История. Архив публикаций



http://paladins.ru/images/litclub.gif


     Впервые я приметил ее около фонтана на People Square, в момент, когда губы ее отсасывали огонек папироски, зажатой в тиски между средним и большим пальцами на мужской манер.
     Я, посчитав, что имею дело с очередной развратницей, коими была запружена вся площадь, поспешил отвести взгляд. Но минутами позже, когда я вновь оглянулся, то увидел ее, взиравшую на меня, меж тем, как папироска в ее пальцах выгорела до фильтра – с конца свисал длинный пепельный хобот.
     Таковым являлось первое впечатление, оставленное этой женщиной в моей памяти. Не успел я опомниться, как она обратилась ко мне на свободном английском, предложив разделить с ней удовольствие от чашечки капуччино в «Старбаксе». В ней не было ничего вульгарного, наоборот – я давно не встречал женщин с такими изысканными манерами.
     Следующий образ – это крохотный кокроач, ползущий по эркерному окну кофейни под ее озорной смешок.
     - Хотите пойти ко мне?
     - А это не опасно?
     - По-крайней мере не сегодня, - улыбнулась она.
     - Вы даже не сказали как вас зовут.
     - Можно подумать, это что-то изменит!
     - Это, как минимум, избавит от мысли, что я надругался над кем-то, - изрек я.
     - Мне нравится ваше амплуа, - она взяла сумочку и скрылась за солнцезащитными очками. – Пойдемте.

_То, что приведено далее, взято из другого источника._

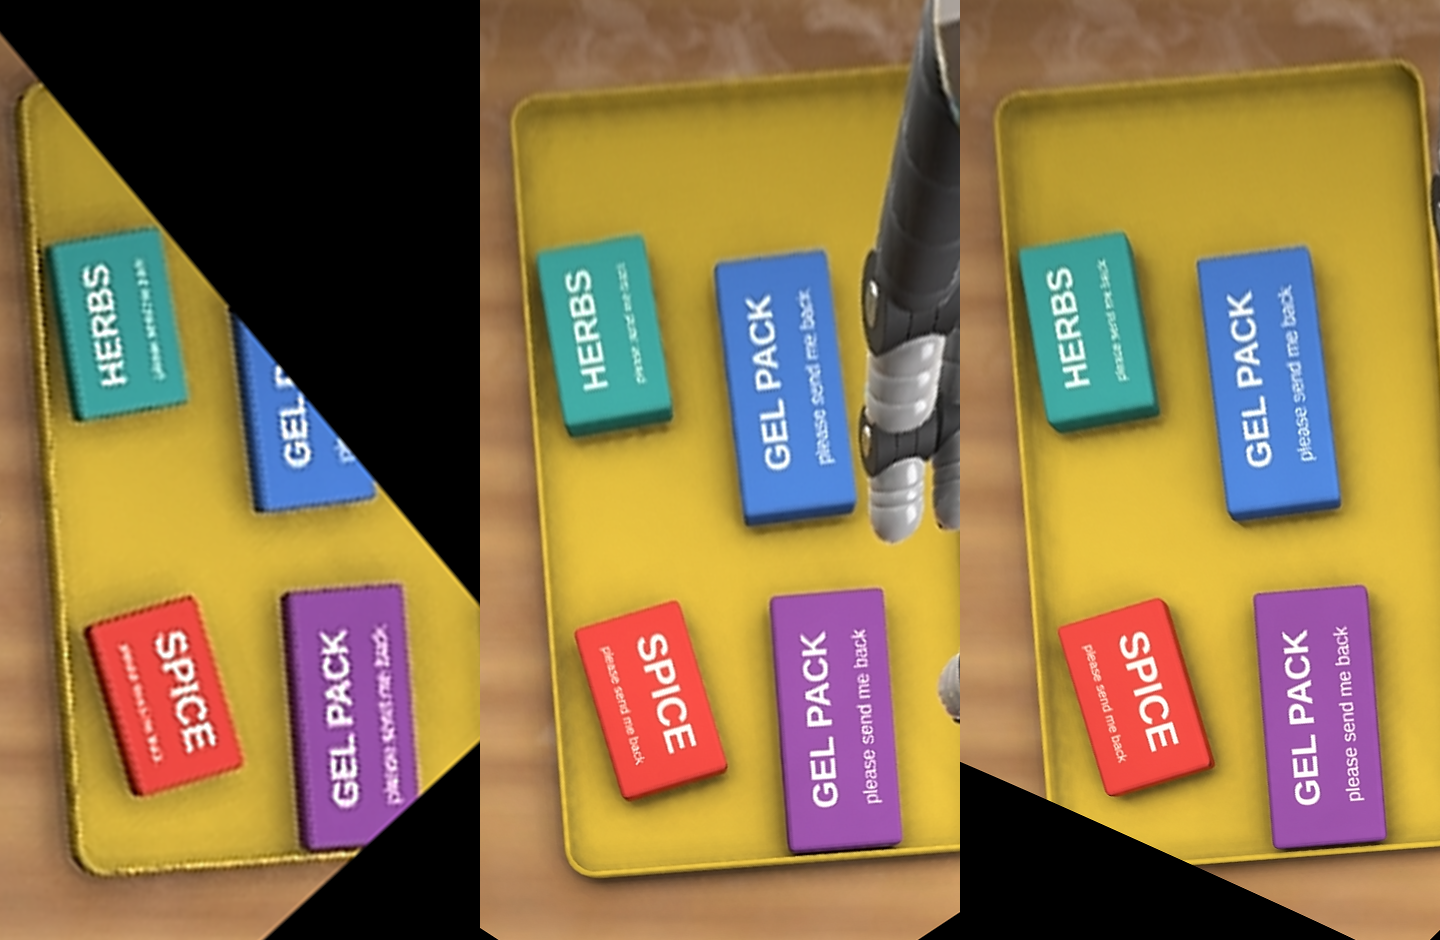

     Мы лежали на футоне, и она накручивала на пальцы мои волосы. Я украдкой оглядывал ее упругое тело, не в состоянии обуздать восхищения, но боялся показать излишнюю заинтересованность. Мои штаны отрешенно забытые в порыве страсти, валялись в углу комнаты и, при взгляде на них, меня обуревали тяжелые ощущения. Впервые в жизни я почувствовал, что они меня не беспокоят. Я не желал подняться и одеть их. Не желал уйти, убраться без оглядки, как это делал много раз прежде. Мне хотелось остаться в этой комнате навсегда. Превратиться в камень, и вместе с тем я жаждал, чтобы ее тело приварило к моему. Эти мысли были настолько мне чужды, что я испугался. Впервые я не знал, как вести себя, что сказать. Мне хотелось понравиться ей, одновременно хотелось забыть ее. Выпестованный годами цинизм разбился в пух и прах об ее непроницательность и приволье. Море женщин побывало в моих объятиях, но ни одна не сумела подкопаться так близко - я не позволял. Самое ужасное заключалось в том, что я не знал о ней ничего: ни прошлого, ни будущего, ни даже настоящего. Я не знал имени этой женщины. Даже тогда, когда ее головка покоилась на моей груди, мне чудилось, будто она витает где-то высоко с моим телом, а разум остается там же где и был – в низинах жизни. Она завладела телом и ей было все равно, что станется с душой незнакомца.
     Широкая ромбическая комната, окружавшая меня, отражала мысли, как лучи света от поверхности зеркал, словно в аттракционе кошмаров. У потолка я заметил старые стропила, обляпанные фестонами паутины. По сути, место напоминало мастерскую, а так как в воздухе еще пахло красками, я пришел к выводу, что она имеет дело с художественным искусством. Но я молчал, не в силах спросить что-либо, прекрасно сознавая, что любое слово выдаст мою слабость. Я вознамерился ждать, пока она сама не сказала то, чего я с опаской предвидел:

     - Тебе пора.
     - Да. – Отозвался я.

     Пока я одевался, она молча любовалась мной, уступив свое тело ласкам предзакатного солнца. Я надеялся, что она заговорит, пока я с незаметной медлительностью облачался в одежду, но она молчала. Когда я уже стоял одетый, держа в руках барсетку, готовый навсегда покинуть эту комнату, меня охватила паника. Дыхание спирало, я был готов броситься к ней, умолять пощадить меня, позволить навсегда остаться рядом. Я хотел поведать ей, что никто никогда так не разделял со мной любовь, как она. Что на долю секунды я, наверняка она тоже, почувствовали близость, словно были знакомы много лет. Я был готов на любые условия, согласился бы сидеть на привязи около ее ног как шелудивый пес и лизать ее ступни. Я орал и неистовствовал внутри, но был бессилен внешне выразить хоть толику своей страсти.
     - Что ж, пока. - Сказал я непомерно сдавленным голосом, понимая, что проиграл.
     - Пока, - с той же податливой улыбкой ответила она, даже не шелохнувшись.
     Мой последний взгляд, брошенный на нее, оказался дольше, чем я рассчитывал - я хотел отпечатать образ безымянной в своей памяти, как кровоточащее тавро, принять в себя прощальный взгляд незнакомки.
     Через мгновение меня отрезвил грохот двери, затем чужие ноги унесли прочь.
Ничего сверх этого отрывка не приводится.